Investing Your Money
From time to time someone asks for my thoughts on investing.
Personally invest all savings in the stock market.
Current holdings from largest to smallest amount, all ETFs
(exchange traded funds) except Apple and Amazon:
VTI
AAPL – Apple
SDY
AMZN – Amazon
QQQ
SPY
HDV
DIA
VIG
IVV
IWM
Investing in individual stocks like Apple and Amazon adds some “gambling” excitement, their value varies daily much more than ETFs.
ETFs contain a group of stocks.
They’re similar to mutual funds but have lower service fees because they’re not actively traded by fund managers, they are mostly “buy and hold.”
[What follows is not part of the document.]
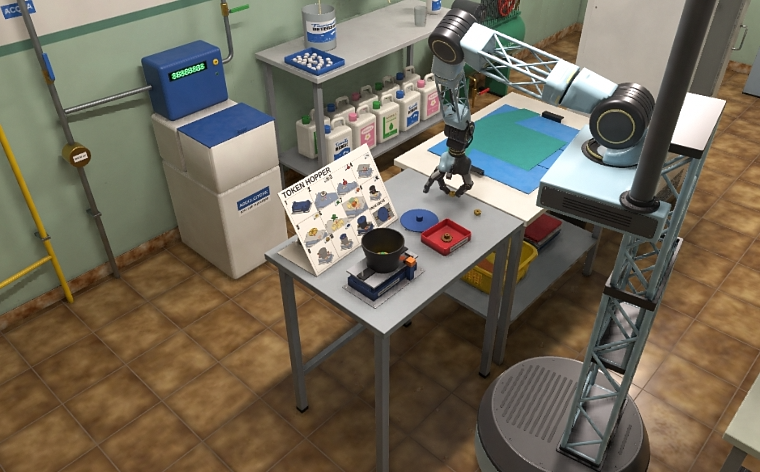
The stock market is risky with many ups and downs, sometimes there are big downturns including during the 2008 “Great Recession,” and the recent Covid-19 pandemic.
The attached VTI chart shows the history of the price of a VTI share since its inception in June 2001.
On October 19, 2007 VTI per share price peaked at $77.50
On March 6, 2009 it bottomed at $34.11
A $100,000 investment in VTI in October 2007 was reduced to $44,000 in March 2009.
Many were frightened and sold out of the stock market.
Those who held and continued to buy throughout the recession made big money.
Today the VTI share price is $225.31, 6.6 times higher than $34.11
An investment of $100,000 on March 6, 2009 would be worth $660,000 today.
The historical average for the overall stock market is an annual increase of about 7%.
Generally, the stock market growth rate is the growth rate of the economy, plus a premium few percent for risk taking.
Personally don’t recommend using a financial advisor.
They cannot predict the stock market prices any better than random choice.
The combination of the millions of people daily buying and selling in the stock market and thousands of market analysts assure all stocks are always correctly priced.
Many people take comfort in using an advisor and they pay fees for that comfort.
There are only two ways to “beat the market” – be lucky or break the law.
The best way to buy ETFs and individual stocks on your own is to have an investment account with a brokerage company such as E-Trade or with a big bank.
Personal bottom-line advice is if you can live with the short-run risk of a stock market downturn invest in a broad stock market ETFs such as VTI, SPY, and DIA.